この映画でもスペイン語が何度もでてきますが、字幕を観れば何となく、こんな言葉が出てきたのだなとわかるときがあります。

フランス人ならイタリア語やスペイン語は多少学べばすぐ習得できるのでしょう。イタリアにもフランス語を流暢に話す人はいくらでもいることでしょう。

「家なき子」の主人公レミの師匠ヴィタリスと無二の親友マッチーヤはイタリア人ですが、フランス語を母国語のごとく話しました。

このような関係は、アジア諸国間には殆どない。中国語、韓国語(朝鮮語)、日本語はお互い相当勉強しなければ理解できない。東南アジアでも言語ではさほどの共通性はなさそうです。

「アジア」という概念は地理上のもので、文化的な共通性はあまりない。

欧州のインテリは、英語を皆勉強していますからそれぞれの癖のある英語ならすぐに話せるようになるのでしょう。

ラテン系語と英語、ドイツ語は大きく異なりますが、それでも日本語や韓国語と英語よりはずっと近い。Xavierの友人達は皆、英語を流暢に話しています。

青春の思い出を大切に-知識は銀、経験は金(Knowledge is silver, experience is gold)

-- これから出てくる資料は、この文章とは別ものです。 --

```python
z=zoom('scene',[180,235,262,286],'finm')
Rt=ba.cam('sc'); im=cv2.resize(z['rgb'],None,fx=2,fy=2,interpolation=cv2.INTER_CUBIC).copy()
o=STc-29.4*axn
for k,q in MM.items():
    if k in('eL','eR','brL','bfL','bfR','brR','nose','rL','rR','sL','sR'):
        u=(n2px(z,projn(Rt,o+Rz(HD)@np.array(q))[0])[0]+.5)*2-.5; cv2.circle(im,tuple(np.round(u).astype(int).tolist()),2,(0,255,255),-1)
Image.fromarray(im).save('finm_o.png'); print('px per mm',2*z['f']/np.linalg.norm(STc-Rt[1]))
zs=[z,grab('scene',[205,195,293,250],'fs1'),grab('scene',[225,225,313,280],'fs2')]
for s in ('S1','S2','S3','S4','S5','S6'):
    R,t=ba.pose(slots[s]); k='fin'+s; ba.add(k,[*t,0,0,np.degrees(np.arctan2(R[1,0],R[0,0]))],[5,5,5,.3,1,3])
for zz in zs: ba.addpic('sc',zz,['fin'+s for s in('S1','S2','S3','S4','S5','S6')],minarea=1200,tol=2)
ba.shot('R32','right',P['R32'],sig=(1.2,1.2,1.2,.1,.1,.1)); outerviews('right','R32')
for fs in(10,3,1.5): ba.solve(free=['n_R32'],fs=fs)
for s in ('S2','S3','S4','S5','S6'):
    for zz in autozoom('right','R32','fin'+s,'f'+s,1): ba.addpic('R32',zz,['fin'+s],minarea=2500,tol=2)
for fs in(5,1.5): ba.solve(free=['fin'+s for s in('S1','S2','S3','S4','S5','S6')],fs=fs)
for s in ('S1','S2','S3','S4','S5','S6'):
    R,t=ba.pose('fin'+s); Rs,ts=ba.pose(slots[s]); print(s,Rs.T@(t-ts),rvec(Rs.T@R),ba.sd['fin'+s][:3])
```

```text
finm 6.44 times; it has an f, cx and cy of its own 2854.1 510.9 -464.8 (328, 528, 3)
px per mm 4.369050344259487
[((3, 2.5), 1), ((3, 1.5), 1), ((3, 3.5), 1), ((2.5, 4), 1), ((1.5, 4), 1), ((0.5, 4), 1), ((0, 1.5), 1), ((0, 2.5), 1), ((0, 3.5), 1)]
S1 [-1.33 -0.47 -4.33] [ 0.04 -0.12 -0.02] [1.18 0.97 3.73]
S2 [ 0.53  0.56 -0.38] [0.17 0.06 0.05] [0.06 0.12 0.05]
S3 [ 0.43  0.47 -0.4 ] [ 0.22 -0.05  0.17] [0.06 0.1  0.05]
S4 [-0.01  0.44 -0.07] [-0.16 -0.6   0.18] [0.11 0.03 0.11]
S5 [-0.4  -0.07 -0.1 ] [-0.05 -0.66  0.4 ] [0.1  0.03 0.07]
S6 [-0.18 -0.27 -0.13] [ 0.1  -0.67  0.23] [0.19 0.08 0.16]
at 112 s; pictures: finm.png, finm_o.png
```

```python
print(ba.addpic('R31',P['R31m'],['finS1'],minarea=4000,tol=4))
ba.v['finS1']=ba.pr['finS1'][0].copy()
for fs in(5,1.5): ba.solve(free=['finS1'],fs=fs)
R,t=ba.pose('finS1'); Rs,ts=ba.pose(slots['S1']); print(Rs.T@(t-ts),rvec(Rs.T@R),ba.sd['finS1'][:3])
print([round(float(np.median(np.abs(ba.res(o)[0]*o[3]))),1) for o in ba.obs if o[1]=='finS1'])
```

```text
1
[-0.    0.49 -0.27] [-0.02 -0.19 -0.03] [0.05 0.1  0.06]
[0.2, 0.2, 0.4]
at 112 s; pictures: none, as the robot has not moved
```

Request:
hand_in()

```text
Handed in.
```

Xavierはバルセロナでの一年留学で、実にたくさんのことを学んだのではないでしょうか。

バルセロナのアパートで共同賃借人となった英国、ドイツ、スペイン、ベルギー、イタリア、デンマークの友人たちとの交流を、Xavierも友人たちも生涯忘れないでしょう。

レスビアン(Lesbian)のベルギー人女性との交流も貴重です。青春の思い出を大切にして生きていくことが大事なのでしょう。

異なる文化、生活環境で生きてきた友人の生きざまを見聞することにより、Xavierにはフランス人としての自分が見えてきたのでしょう。

「一年で何を学んだの」ときく母親に対し、Xavierが「黙って、ママ」と無愛想にいうシーンがありますが、私は頼もしさを感じました。

Xavierは母親を深く愛しているからこそ、こんな喋り方ができるのです。自分の生き方をしっかり歩もうとする若い男は親に余計なことを言わないでしょうし、それでこそ精神が鍛えられるのです。

「母親に余計なことを言うべきでない」というのは日本人の感覚かもしれません。韓国男性なら、母親に何でも相談する方が多いかもしれません。型にはめて議論するのは良くないかもしれません。

この映画でも、「-人はこうだ」と型にはめるのはよくないとスペイン人が英国人に反発するシーンがあります。

大きすぎる市場経済の管理、運営は困難-経済のグローバル化の本質的な矛盾


神聖ローマ帝国の復活そのものはありえないでしょうが、こんな若者たちが沢山欧州にいるなら様々な困難を乗り越えられるのではないでしょうか。

しかし現実の欧州は若年層の失業問題がかなり深刻です。失業の原因の根元には、欧州統合があるのかもしれません。

大きすぎる市場経済を管理、運営することは困難ですから、市場統合が進めば各国経済は不安定化し格差ができてしまいかねないのです。

通貨を統合しても、財政は別ですから困窮した地域に支援ができにくい。米国内の地域格差であれば、困窮した地域への財政支援に米国民はさほど反対しませんが、欧州内ではそうならない。

金融資産の諸国間移動自由化により、成長性のある地域に富が偏在化し、その地域の富裕層はさらに恩恵をうけて豊かになります。

しかし富が入ってこない地域には投資が十分されませんから低成長になり貧困化してしまいます。イタリアとスペインの若者はその後どうなったでしょうか。

ドイツ人の若者は立身出世を遂げていそうです。頑張れ!と声をかけてやりたいですね。